Вулстон стал разглядывать разбросанные по полу спички и окурки сигарет. Проверить, правду ли говорит Джозеф и все ли это время он находился на своем посту, не было никакой возможности. Он так и не привлек по-настоящему на свою сторону этого человека, хотя после того, что произошло на кладбище в Фишборне неделю назад, тот согласился, что у них нет выбора.
– А как насчет посетителей?
– Служанка пришла в семь, – ответил Джозеф. – Где-то около часа вынесла на террасу стол и кресло. Больше никто не входил и не выходил.
– А почта?
– Натбим в такую даль почту не носит.
– А доставка продуктов?
– Говорю вам, никого.
Вулстон снова взглянул в окно через ручей и мельничный пруд туда, где мирно стоял в солнечном свете Блэкторн-хаус.
– Вы… готовы? – спросил он и тут же пожалел о своем вопросе.
– Готов, и…
– Едва ли в этом возникнет необходимость, – перебил его Вулстон.
– Жду, – заключил Джозеф, похлопав себя по карману.
Вулстону не нравилось, как ведет себя с ним этот человек, однако Брук уверял его, что Джозеф знает деревню как свои пять пальцев и подходит для этой работы как никто другой. Сделает, что ему прикажут, без вопросов. Вулстон надеялся, что Брук прав. Сам он считал ошибкой доверять такому человеку, но выбирать не приходилось.
Он сунул руку в карман и протянул Джозефу простой хлопчатобумажный мешочек.
– Благодарствую, – сказал Джозеф и перевернул мешочек вверх дном.
– Там все, – отрезал Вулстон. – Та сумма, о которой мы условились.
– Лучше уж убедиться, сэр. Потом меньше неприятностей.
Вулстону пришлось смотреть, как Джозеф пересчитывает монеты одну за другой, прежде чем сунуть их в карман.
– Еще бы парочку сигарет для бодрости, найдется?
Вулстон поколебался, затем с едва скрываемым раздражением протянул Джозефу две сигареты.
– Вам велено сидеть здесь.
– Так за это вы с вашими коллегами мне и платите, правда?
Окончательно выведенный из себя Вулстон шагнул вперед.
– Не испортите дело, Джозеф. Это не игра. Только попробуйте, и я вам все кости переломаю. Ясно?
На лице Джозефа появилась медленная презрительная улыбка.
– Вы кое-что забыли, – сказал он, беря конверт и держа его перед носом Вулстона. – Сэр.
Джозеф слышал сердитые шаги доктора по узкой деревянной лестнице. Дождался, пока не стукнула задвижка двери внизу, а затем сделал кулаком непристойный жест.

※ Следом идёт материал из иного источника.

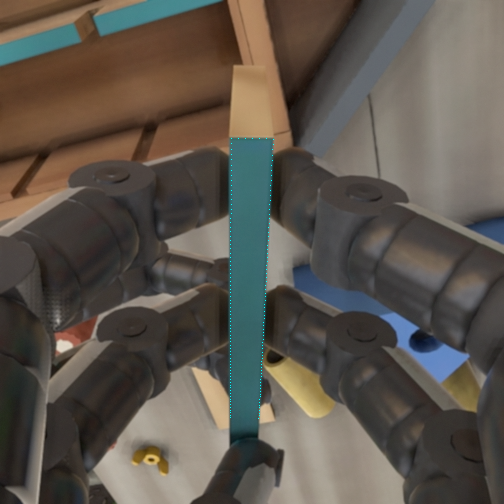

Так его и напугал этот дохляк Вулстон! Да и те, что стоят за ним. Он сам от собственной тени шарахается. Джозеф таких много перевидел – тех, кто сам ручки боится запачкать. Столпы общества так называемые. Накланялся уже таким, как они, в городском суде. А как прижмет, так небось все к нему бегут, как миленькие. Все они на один манер, только поскреби.
Он откашлялся так, что изо рта разлетелись табачные крошки, вынул из-за уха одну из вулстоновских сигарет и закурил. Джозефа не волновало, с какой целью его наняли шпионить за тем опустившимся бедолагой и его дочерью. Его это не касается. Джозеф позвенел монетами в кармане. Денежки недурные, тут ничего не скажешь.
Он улыбнулся. Слушать – дело выгодное.
Джозеф выпустил в воздух кольцо дыма, ткнул в него пальцем, выпустил еще одно. Такое ремесло он себе выбрал – все замечать. Он знал, в котором часу приходит каждый день горничная Мэри Кристи, в котором часу идет обратно к скромному ряду домиков у насосной станции, где живет с вдовой матерью и младшими сестренками. Знал, что все они добросовестные прихожане церкви Святых Петра и Марии. Знал, что каждую субботу днем в конце переулка девушку поджидает Арчи Линтотт.
Гиффорда он знал в лицо – видел в «Бычьей голове». Мог бы сказать Вулстону, где этого человека чаще всего можно найти после полудня, между четырьмя и десятью, когда он сидит там, сгорбившись за столиком в углу. И ни к чему было бы устраивать слежку за домом. Но его никто не спрашивал. Так какой ему резон самому себя лишать легкого заработка?